Элизабет очень старалась, чтобы ее голос не звучал панически.
— Нет. — Такая мысль явно не посещала его сознания. — У меня же телефона нет.
— Ох... — Элизабет с трудом сдерживала слезы. Она понимала, что уход на работу— самое остроумное, что мог сделать Карл. Неужели он и вправду уйдет? Нет, она должна была заставить его остаться с собой. — А разве ты не хочешь провести этот день со мной?
— Хочу, Элизабет. Я хотел бы каждый день проводить с тобой. Вот потому-то я и ухожу сейчас на работу. Я же не дурак — ты ведь знаешь. Сегодня там разные люди буду тискать тебя. Так что для меня самое безопасное - это заниматься своими делами как обычно.
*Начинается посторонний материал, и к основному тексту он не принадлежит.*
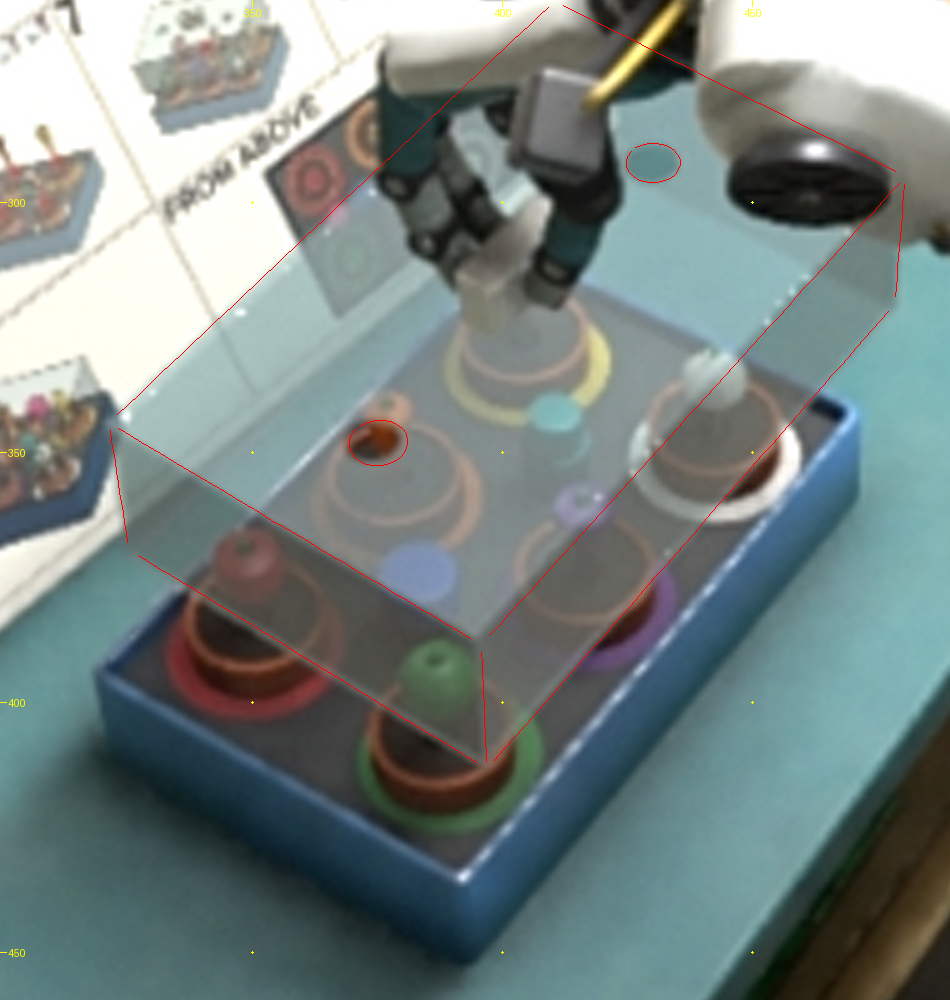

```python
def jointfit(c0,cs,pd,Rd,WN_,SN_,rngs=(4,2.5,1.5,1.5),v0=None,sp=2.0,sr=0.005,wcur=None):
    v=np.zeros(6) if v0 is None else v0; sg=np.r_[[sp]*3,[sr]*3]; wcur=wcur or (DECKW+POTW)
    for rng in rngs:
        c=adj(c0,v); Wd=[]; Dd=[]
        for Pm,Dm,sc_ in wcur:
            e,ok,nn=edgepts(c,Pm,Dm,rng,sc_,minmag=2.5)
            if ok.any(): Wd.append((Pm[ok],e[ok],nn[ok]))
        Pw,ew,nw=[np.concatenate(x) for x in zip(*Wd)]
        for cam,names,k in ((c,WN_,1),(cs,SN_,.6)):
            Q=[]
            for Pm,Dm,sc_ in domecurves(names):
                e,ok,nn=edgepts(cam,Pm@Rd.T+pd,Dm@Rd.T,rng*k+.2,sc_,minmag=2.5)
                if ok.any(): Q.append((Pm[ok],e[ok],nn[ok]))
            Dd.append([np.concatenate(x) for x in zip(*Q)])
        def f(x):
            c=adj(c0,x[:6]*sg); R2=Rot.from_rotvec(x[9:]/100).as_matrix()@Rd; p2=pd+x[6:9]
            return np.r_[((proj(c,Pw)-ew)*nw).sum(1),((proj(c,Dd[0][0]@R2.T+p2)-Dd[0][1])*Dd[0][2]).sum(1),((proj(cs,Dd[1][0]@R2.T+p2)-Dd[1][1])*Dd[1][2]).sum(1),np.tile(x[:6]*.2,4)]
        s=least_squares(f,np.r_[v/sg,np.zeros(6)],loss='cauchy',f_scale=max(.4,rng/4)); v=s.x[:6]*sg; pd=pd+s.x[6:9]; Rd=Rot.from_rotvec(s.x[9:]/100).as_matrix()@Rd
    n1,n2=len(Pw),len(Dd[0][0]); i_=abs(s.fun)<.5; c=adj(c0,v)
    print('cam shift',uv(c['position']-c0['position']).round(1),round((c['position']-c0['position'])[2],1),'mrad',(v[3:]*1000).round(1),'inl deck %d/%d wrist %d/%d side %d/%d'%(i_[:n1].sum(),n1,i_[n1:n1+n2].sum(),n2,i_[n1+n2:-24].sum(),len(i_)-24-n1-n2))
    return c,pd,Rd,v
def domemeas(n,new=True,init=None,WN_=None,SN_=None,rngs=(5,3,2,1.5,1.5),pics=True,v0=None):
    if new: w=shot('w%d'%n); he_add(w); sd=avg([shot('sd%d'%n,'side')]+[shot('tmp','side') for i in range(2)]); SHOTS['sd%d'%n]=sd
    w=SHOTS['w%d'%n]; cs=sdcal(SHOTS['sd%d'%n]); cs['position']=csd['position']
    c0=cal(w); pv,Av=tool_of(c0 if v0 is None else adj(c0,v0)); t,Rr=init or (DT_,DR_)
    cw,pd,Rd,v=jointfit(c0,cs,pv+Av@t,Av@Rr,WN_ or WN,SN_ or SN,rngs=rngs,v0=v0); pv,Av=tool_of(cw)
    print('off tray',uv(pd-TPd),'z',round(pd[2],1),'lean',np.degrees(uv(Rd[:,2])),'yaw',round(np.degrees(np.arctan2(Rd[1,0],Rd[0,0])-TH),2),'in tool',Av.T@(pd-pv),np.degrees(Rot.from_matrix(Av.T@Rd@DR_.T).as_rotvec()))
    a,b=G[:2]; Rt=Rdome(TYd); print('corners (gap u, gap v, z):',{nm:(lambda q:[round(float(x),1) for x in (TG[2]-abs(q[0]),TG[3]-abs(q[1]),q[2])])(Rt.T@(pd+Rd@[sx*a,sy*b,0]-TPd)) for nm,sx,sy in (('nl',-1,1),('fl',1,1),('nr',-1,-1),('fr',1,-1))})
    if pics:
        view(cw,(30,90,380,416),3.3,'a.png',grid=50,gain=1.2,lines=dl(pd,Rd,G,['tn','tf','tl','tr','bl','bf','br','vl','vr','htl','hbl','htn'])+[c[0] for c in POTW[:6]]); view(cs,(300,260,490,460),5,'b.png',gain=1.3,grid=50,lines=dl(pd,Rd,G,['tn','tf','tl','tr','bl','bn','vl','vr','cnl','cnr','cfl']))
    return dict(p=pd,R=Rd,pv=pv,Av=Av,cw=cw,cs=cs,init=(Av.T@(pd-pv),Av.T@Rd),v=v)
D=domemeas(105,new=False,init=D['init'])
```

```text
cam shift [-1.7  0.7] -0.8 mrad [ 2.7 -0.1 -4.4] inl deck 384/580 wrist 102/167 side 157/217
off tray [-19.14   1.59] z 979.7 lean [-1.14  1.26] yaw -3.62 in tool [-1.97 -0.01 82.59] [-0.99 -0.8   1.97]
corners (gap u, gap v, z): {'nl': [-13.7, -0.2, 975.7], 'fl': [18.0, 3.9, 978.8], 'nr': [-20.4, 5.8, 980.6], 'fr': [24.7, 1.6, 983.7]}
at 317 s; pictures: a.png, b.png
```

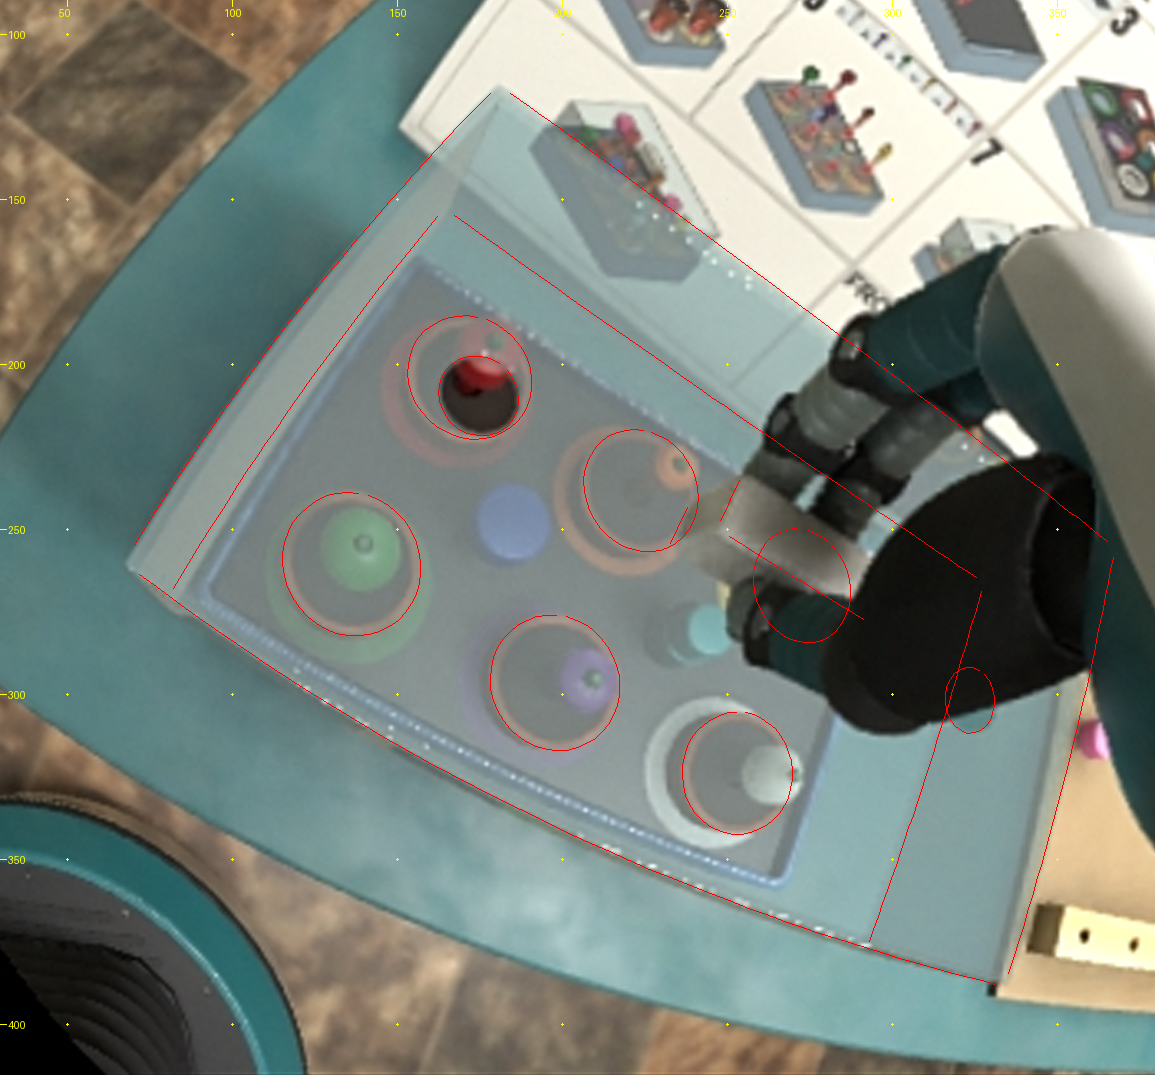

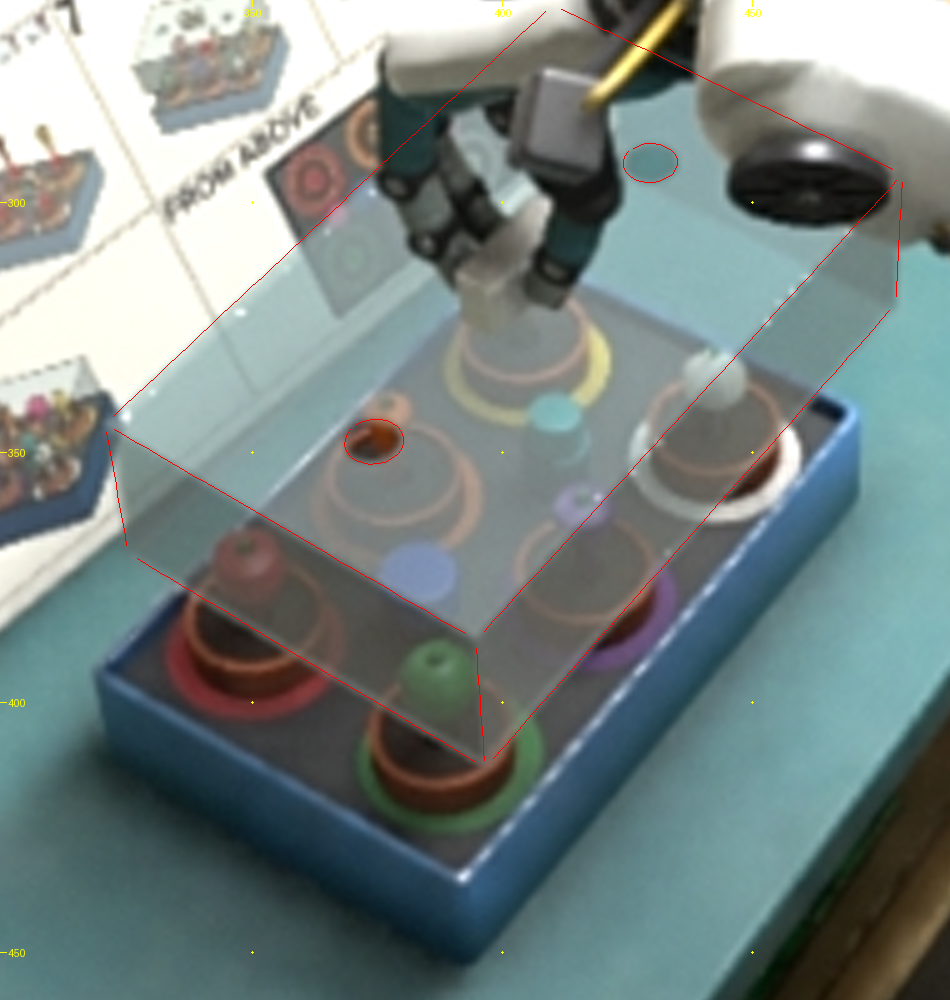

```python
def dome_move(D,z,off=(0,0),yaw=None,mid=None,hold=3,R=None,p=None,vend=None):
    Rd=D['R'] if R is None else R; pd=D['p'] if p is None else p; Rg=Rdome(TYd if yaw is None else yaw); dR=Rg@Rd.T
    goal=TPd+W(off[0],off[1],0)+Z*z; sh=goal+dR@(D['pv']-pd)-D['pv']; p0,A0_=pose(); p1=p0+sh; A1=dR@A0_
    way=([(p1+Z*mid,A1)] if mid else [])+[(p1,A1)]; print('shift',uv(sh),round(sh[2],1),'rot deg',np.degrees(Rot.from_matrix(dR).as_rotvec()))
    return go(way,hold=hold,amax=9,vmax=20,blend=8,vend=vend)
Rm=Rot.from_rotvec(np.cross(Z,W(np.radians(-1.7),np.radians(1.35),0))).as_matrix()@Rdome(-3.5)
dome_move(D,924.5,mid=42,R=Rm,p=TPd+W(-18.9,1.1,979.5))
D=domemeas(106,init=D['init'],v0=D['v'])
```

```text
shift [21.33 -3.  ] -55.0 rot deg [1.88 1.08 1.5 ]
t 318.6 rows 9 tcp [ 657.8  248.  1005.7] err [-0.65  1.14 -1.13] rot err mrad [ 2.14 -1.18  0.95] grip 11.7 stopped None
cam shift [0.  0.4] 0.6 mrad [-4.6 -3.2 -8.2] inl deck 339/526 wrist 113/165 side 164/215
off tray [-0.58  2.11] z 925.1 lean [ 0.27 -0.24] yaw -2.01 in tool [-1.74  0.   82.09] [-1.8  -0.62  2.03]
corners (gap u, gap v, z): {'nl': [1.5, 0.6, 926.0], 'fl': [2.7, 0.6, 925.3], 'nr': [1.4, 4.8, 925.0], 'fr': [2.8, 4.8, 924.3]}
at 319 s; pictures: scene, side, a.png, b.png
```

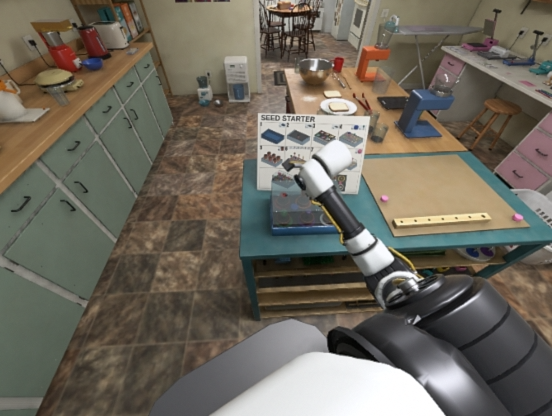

—Но я-то что тут буду делать?
—Я думал, что эти книги помогут тебе скоротать время. Может быть, я мог бы добыть для тебя что-нибудь еще, пока я буду в отлучке?
—Может быть свитер? Тут прохладно.
—Я посмотрю, что можно будет сделать. Я не хочу, чтобы тебе было холодно. Давай-ка я принесу тебе свое одеяло.
И не успела Элизабет возразить,как Карл уже вернулся обратно со старым армейским одеялом. Он осторожно положил его ей на плечи. Потом он ослабил веревки, стягивающие ей запястья, — достаточно ровно для того, чтобы дать ей минимум движения, необходимого для перелистывания страниц этих замечательных книг. А сам он быстро направился к двери. Прежде чем с силой захлопнуть ее, он сказал:
—Я вернусь поздно.
И Элизабет снова осталась одна. У нее не было ни малейшего представления о том, сколько времени она потратила, пытаясь освободиться от этих веревок, но, как и раньше, Карл затянул их надежно. В конце концов она прекратила эти попытки и уступила потоку слез. Но и эти рыдания мало-помалу смолкли. И тогда, опустив правую руку к сиденью своего стула, Элизабет кончиком ногтя большого пальца процарапала зарубку.
День первый, — мрачно сказала она, смутно интересуясь, настанет ли когда-нибудь конец этому ужасу.
10
Это были четыре самых долгих часа в жизни Макса.
Самым худшим во всем этом была поездка в полицейский участок. Полицейский Майкл Хэдли, тот самый, который признал его по их прежней стычке, успел за время этой короткой поездки допросить его, признать виновным и вынести приговор.
— Ты у нас типичный несовершеннолетний преступник, — говорил он с глумливой ухмылкой, обращаясь к отражению Макса в зеркальце заднего обзора. — Будешь жить вместе с тебе подобными, в одной камере с каким-нибудь мерзким воришкой, вроде тебя. Тебе там, конечно, придется держать ухо востро: ведь нипочем не узнаешь, когда одному из твоих приятелей может взбрести в голову наброситься на тебя с ножом...
Макс ничего не отвечал. Ему нравилось изображать из себя этакого крутого крепкого парня, но в тот момент он по-настоящему испугался. Он уже наслушался рассказов о том, что творится в центральном окружном лагере для несовершеннолетних. Если там кто-то будет угрожать тебе ножом — это еще ерунда. Парни, которые попадали туда, были вполне способны сделать что угодно и с кем угодно. А что эти бандиты могли бы сотворить с мальчишкой, вроде него, слабаком в сравнении с ними... Нет, Максу совершенно не хотелось получать подобный опыт. И все-таки он не мог изгнать эти мысли из своего сознания. Его единственная надежда состояла в том, что должно же было существовать правосудие в системе закона и должен ведь кто-то был поверить, что он всего-навсего пытался сделать хорошее дело.